Deflating the housing bubble

In this tiny country demand so chronically exceeds supply that minor inducements simply will not light great fires under contractors.

Last week, Prime Minister Binyamin Netanyahu appeared to have discovered the housing bubble, reacting with great urgency by summoning a dramatic press conference to address the ostensible emergency and announcing a set of short-haul remedies.
The Bank of Israel had already quickly adopted technical measures to cool the feverish market by making mortgages marginally more expensive. But the buzz and hype are quite belated. The bubble had been steadily inflating for years.
Back when he took office in March 2009, Netanyahu declared that one of his main priorities was to overhaul our housing market by thoroughly reforming the Israel Lands Authority (ILA), then called the Israel Lands Administration.
The idea was to cut through the red tape and make more land available for construction. Theoretically this could have deluged the market with potential construction sites, which, in tandem with reduced bureaucracy, would have significantly increased supply – supposedly enough to lower prices.
The plan held promise for the long-range, though there was plenty wrong with it. In all probability it was overambitious and not entirely realistic. But such reservations are moot because to date nothing has been implemented, despite the Knesset having given its approval of the reform in August 2009.
What’s holding it up? For one thing, some 200 old ILA framework administrators are to be laid off, but as of yet there’s no agreement on their severance terms. For another, no progress has yet been made on employment terms for officials in the revamped ILA. To facilitate meaningful forward movement, these labor relations snarls will have to be undone in a greater hurry than displayed hitherto.
IN THE meantime, Netanyahu now offers a string of minor quick-fix incentives to induce builders to finish their projects more speedily and thus perhaps cool demand. Among these is a 15 percent discount on the price of lands sold via ILA tender, which will apply to contractors who complete at least 80% of construction inside 30 months.
Additionally, the Betterment Tax would be reduced from 45% to 20% during 2011 only, again providing construction time doesn’t exceed 30 months.
Finally comes another anti-red-tape measure: having local authorities collect development taxes on public projects directly from contractors. Without this, municipalities are hard put to issue construction permits, generating considerable delays.

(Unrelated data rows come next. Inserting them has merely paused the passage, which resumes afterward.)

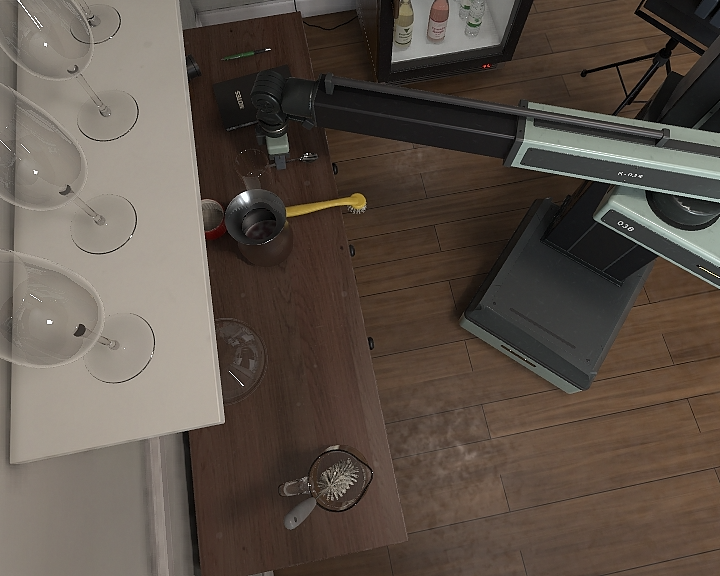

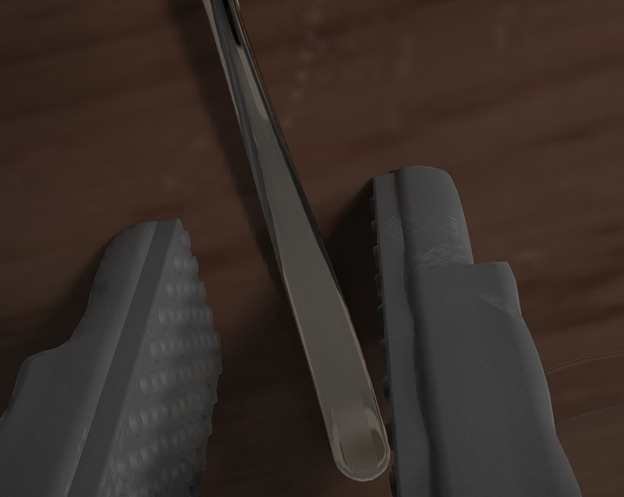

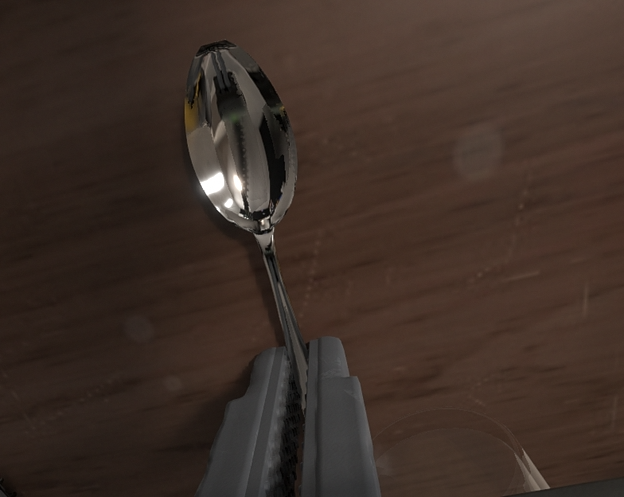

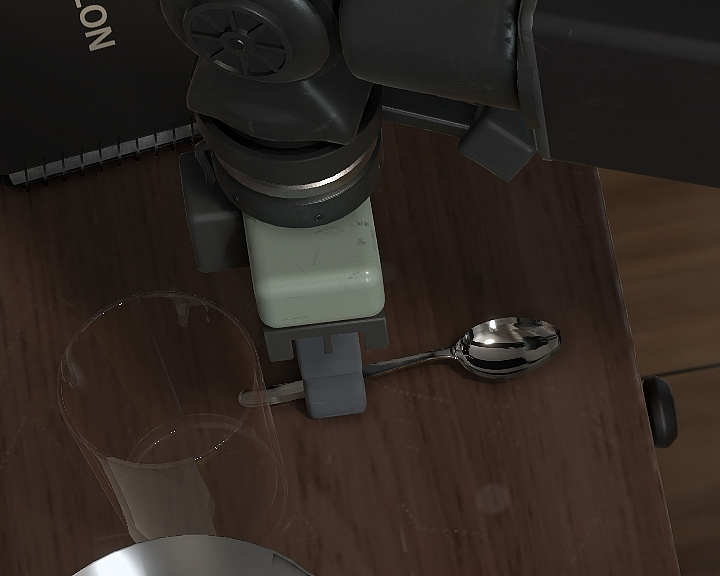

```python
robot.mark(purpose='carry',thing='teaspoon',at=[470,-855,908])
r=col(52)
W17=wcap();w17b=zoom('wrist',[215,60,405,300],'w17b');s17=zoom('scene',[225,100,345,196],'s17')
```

There’s nothing wrong with clearing away bureaucratic underbrush, as the above incentives to some degree are designed to do. But are these viable and sufficient solutions? Hardly.
It’s not as if the contractors willfully drag their feet. With current profits high they have every incentive – even without the new tax breaks – to build fast. Their problem is twofold: the time it takes to secure permits (which is where ILA reform is paramount) and the shortage of manpower.
As long as cheap foreign labor is hired, Israelis will shun construction and contractors will carp about worker shortages.
The vicious cycle must be broken.
Unfortunately contractors assert that the only panacea is to allow them to import into Israel 5,000 to 7,000 more Chinese laborers. But that is precisely what our economy and society must not countenance, even if in the short-run it gratifies the contractors. In the long-haul this is a recipe for societal disaster.
BUT THE biggest problem, still unaddressed, is the fact that the availability of large stretches of land in the highly desirable Central region is finite. Some privatelyowned land remains undeveloped because the proprietors are far from eager to tackle the gargantuan and convoluted tax issues that thawing their plots would entail and which the much-touted seeming quick-fixes do not fix. Additionally, contractors are hoarding vacant lots as calculated investments.
In this tiny country – with a relatively young population, immigration, upward mobility and real estate purchases by nonresident foreigners – demand so chronically exceeds supply that minor inducements simply will not light great fires under contractors.
Any credible solution must include, as a disincentive to speculation, higher taxation on lands owned by contracting firms (as distinct from individuals) but unused for over two years. It must feature a serious push to attract young IDF veterans to the building trades. And it must ensure that the stalled ILA reform is finally expedited.